To record program steps to the magnetic card, the [JUMP] key is indexed, followed by the three digit program step address the program steps should begin to be loaded into. To record memory registers to the card, the [STR nn] key is pressed, followed by the two digit address of the memory register where the recording should begin. The bottom portion of the magnetic card control switch is pressed (REC) and held, and the magnetic card to be recorded is gently inserted into the slot. The card will be drawn in and the program steps or memory registers as specified will be written to the card. When the data has been written, the card is ejected from the card reader/writer.
For a microprocessor-driven calculator, the Rockwell 960 is reasonably fast.
It is not nearly as fast as earlier microcode-driven bipolar logic
calculators such as the
HP 9100B,
Cintra/Tektronix 909 or the
Wang 720C, but it certainly has
adequate speed for all but the most intensive calculations. Research
has not been able to find published performance figures for the calculator, but
by observation, some basic speed information was able to be determined.

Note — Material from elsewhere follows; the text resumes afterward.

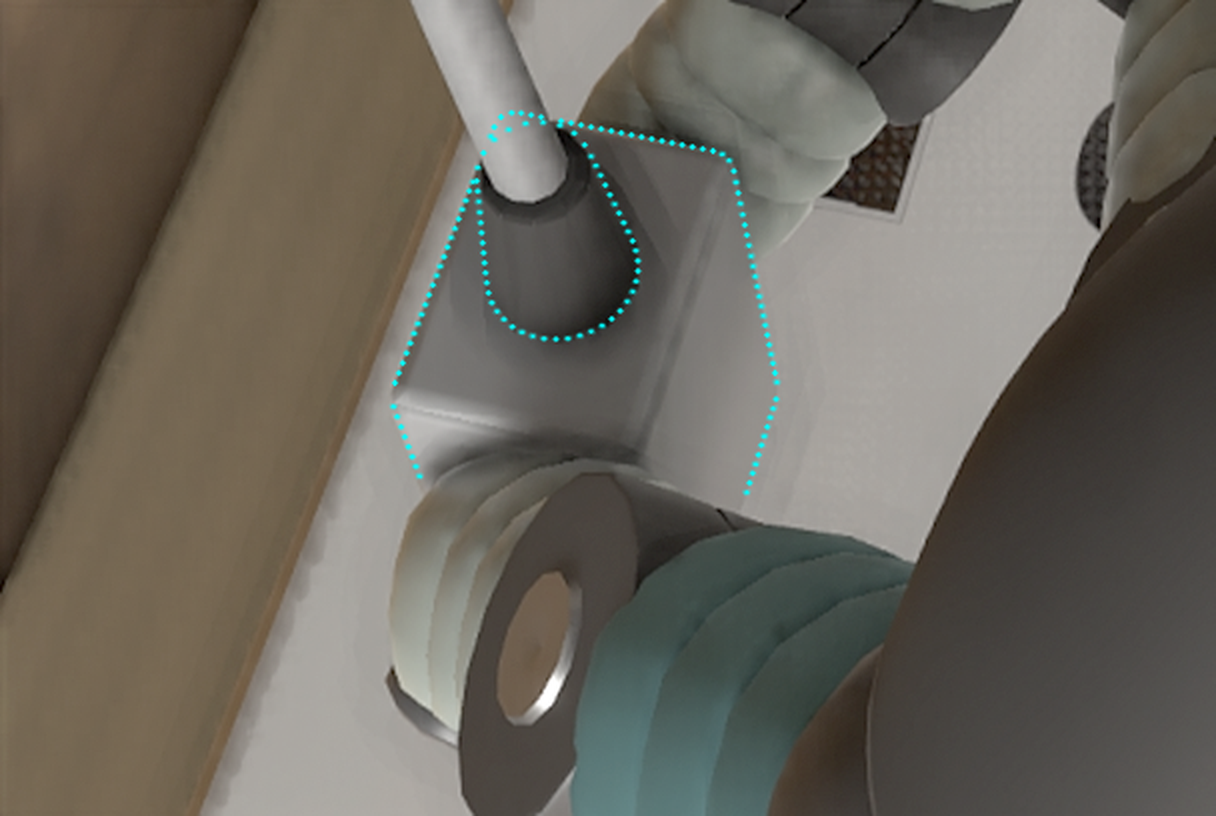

The four basic math functions complete literally in an instant, with no
noticible delay from the time the [=] key is pressed until the answer
appears in the display. Trigonometric functions take at most 400 milliseconds,
69! (factorial), the largest factorial calculable within the range of
the calculator, takes around 1.5 seconds.
If keys are pressed while long calculations are occurring (or while the
printer is busy printing), up to ten keypresses are buffered, and
will be processed in the order pressed when the calculation completes.
Program execution of 1000 "No Operation" instructions takes about 4 seconds
(approximately 250 No Operation instructions per second).